Because the city, like other employers in Steamboat, has trouble hiring and retaining good employees, it has had to keep tabs on the policies of similar municipalities and adjust salaries accordingly, Thrasher said.

"We're struggling to hire and retain quality employees," Thrasher said. "It's just so competitive these days."

Management positions in Steamboat pay about as well or better than similar positions in nearby communities.

Planning Director Wendie Schulenberg, for instance, who makes $77,022, is near the top of the city's pay scale for her position that ranges from $56,184 to $80,112. Breckenridge's planning director receives a salary of $79,284 on a scale that ranges from $57,756 to $79,284, according to a Colorado Municipal League compensation report. The Aspen community development director (equivalent to our planning director) makes $77,136 on a scale that ranges from $57,804 to $80,808. One's position on a pay scale mostly has to do with experience and performance, Thrasher said.
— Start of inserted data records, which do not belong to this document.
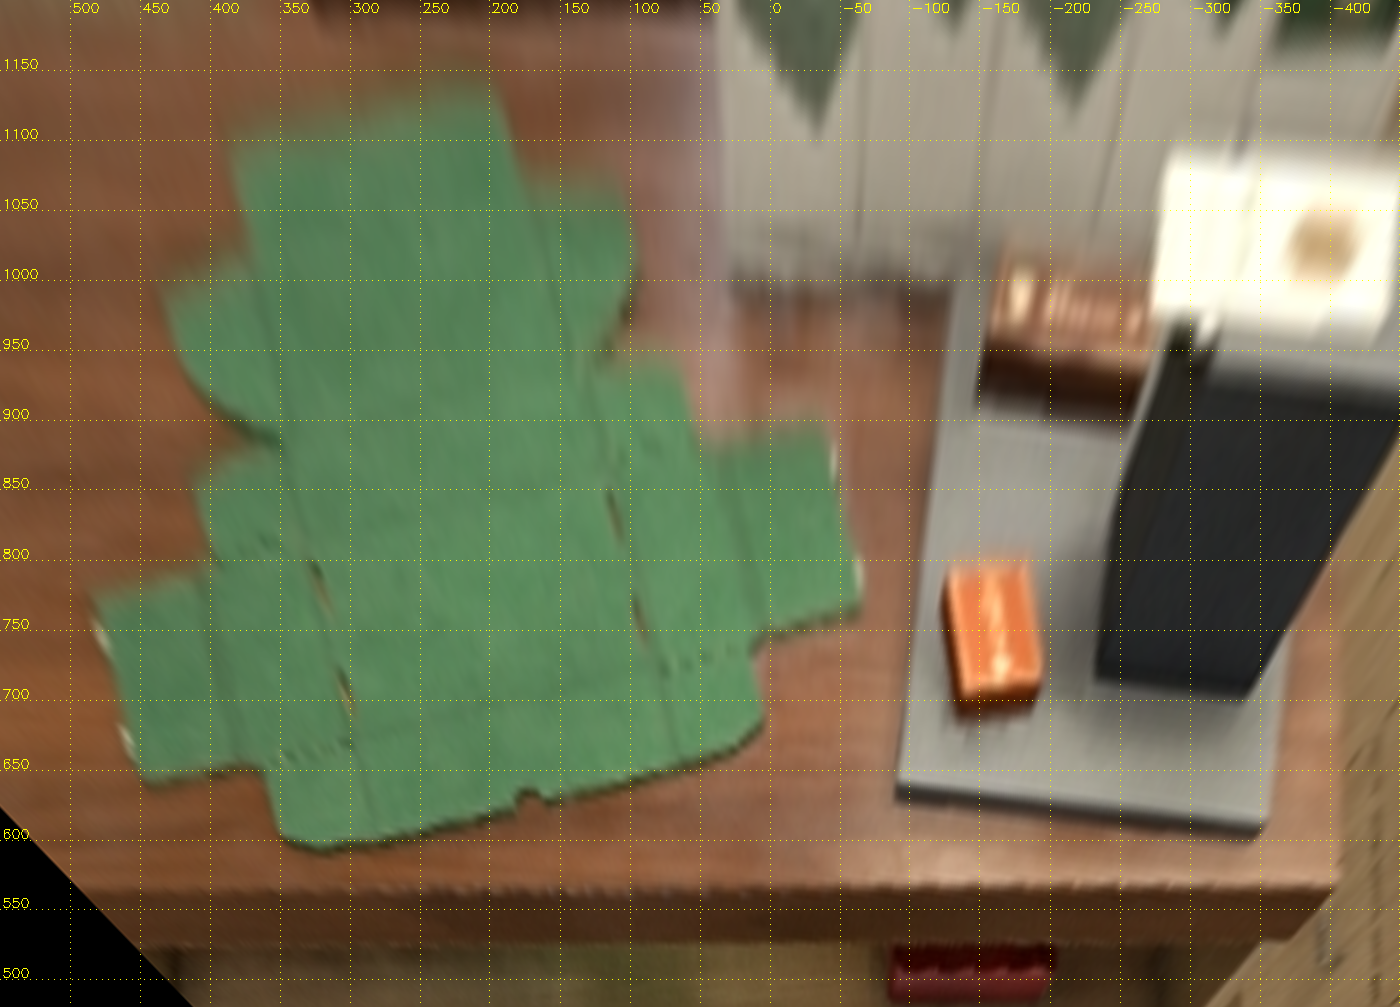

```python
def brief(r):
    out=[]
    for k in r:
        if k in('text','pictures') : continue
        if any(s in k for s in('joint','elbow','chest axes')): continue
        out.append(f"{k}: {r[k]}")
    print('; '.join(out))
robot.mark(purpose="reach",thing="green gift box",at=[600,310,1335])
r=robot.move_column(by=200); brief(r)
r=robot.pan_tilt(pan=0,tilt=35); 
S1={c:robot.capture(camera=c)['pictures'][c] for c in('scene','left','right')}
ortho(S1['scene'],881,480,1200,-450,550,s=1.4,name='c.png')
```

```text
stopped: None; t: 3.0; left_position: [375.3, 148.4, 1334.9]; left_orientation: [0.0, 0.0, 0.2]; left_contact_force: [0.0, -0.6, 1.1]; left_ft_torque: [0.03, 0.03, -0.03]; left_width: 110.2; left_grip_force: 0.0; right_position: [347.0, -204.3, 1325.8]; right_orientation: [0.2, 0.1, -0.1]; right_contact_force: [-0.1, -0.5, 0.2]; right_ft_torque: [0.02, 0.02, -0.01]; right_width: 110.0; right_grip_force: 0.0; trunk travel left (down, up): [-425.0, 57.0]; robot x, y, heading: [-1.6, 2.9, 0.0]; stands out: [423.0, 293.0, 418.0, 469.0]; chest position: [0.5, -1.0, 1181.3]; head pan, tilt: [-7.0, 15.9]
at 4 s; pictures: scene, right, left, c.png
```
In the past, human resources directors were less interested in what other communities were doing, Thrasher said. But because employees have been looking to maximize their earnings potential in towns such as Steamboat that have high costs of living, Steamboat has had to offer more competitive salaries to stay even, Thrasher said. If the city does not at least stay even with nearby towns, he added, employees will be quick to relocate.

"It's gone from difficult to almost impossible for people to live here and try to subsist on an entry-level job," Thrasher said.
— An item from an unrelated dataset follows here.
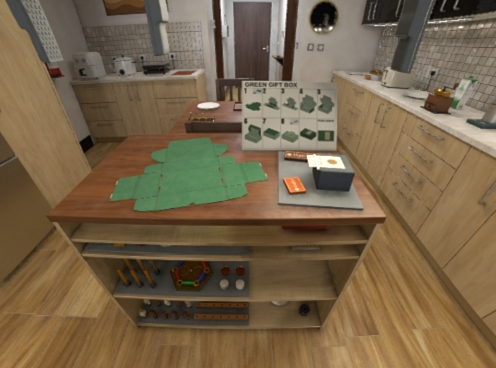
Thrasher said the demographics of the average Steamboat city employee has had to adjust to the fact that it is expensive to raise a family in Steamboat, especially because of the cost of housing. More young people are applying for positions, as are older individuals who do not necessarily need to be making as much money, he said. The city has had to increase salaries in the past few years to attempt to pull in the most qualified applicants, especially those supporting families.

In the interest of keeping more police officers, for instance, the city increased officers' starting salaries by 15 percent in 2000, from $28,753 to $33,009. The police officer turnover rate had been extremely high in 1999.

The city came up with the new officer salaries after conducting a salary survey in 1999, which the city conducts every other year. The survey compared Steamboat's salaries to those of other municipalities, districts, nonprofits and private businesses.

City employees who received a large raise this year, however, should not expect the same level of increase as of 2001.

The city did institute about a 3 percent shift in the range of salaries available to employees in each position, which did influence the starting salary in each department and elevated the top of the range. Those in the middle of the range, however, did not receive an increase from the 3 percent shift despite being able to eventually reach for higher salaries at the top of the range.

The city based its approximately 3 percent shift on the consumer price index calculated for the Denver-Boulder area.

The city has no automatic annual raises based on experience but has instituted a pay-for-performance system that allows an employee to receive as much as an 8 percent raise due to strong job performance as noted in a supervisors' evaluation. That evaluation will be undertaken on an annual basis on the date the employee was hired. Therefore, an employee initially hired in December may not receive his annual pay-for-performance evaluation and subsequent raise until December 2001.

"It's really a way to be accountable to taxpayers, rather than having some arbitrary increase," Thrasher said. "We will reward people who do a good job."

Thrasher said employees have embraced this new process, which replaces a system through which an employee could receive cost-of-living raises, raises based on the results of a salary survey and performance raises, but were unsure of which might go into effect in a given year.

"It's always a good thing to do a revision of an older process," said Public Works Director Jim Weber. "They're just trying to make the process a little bit more definitive."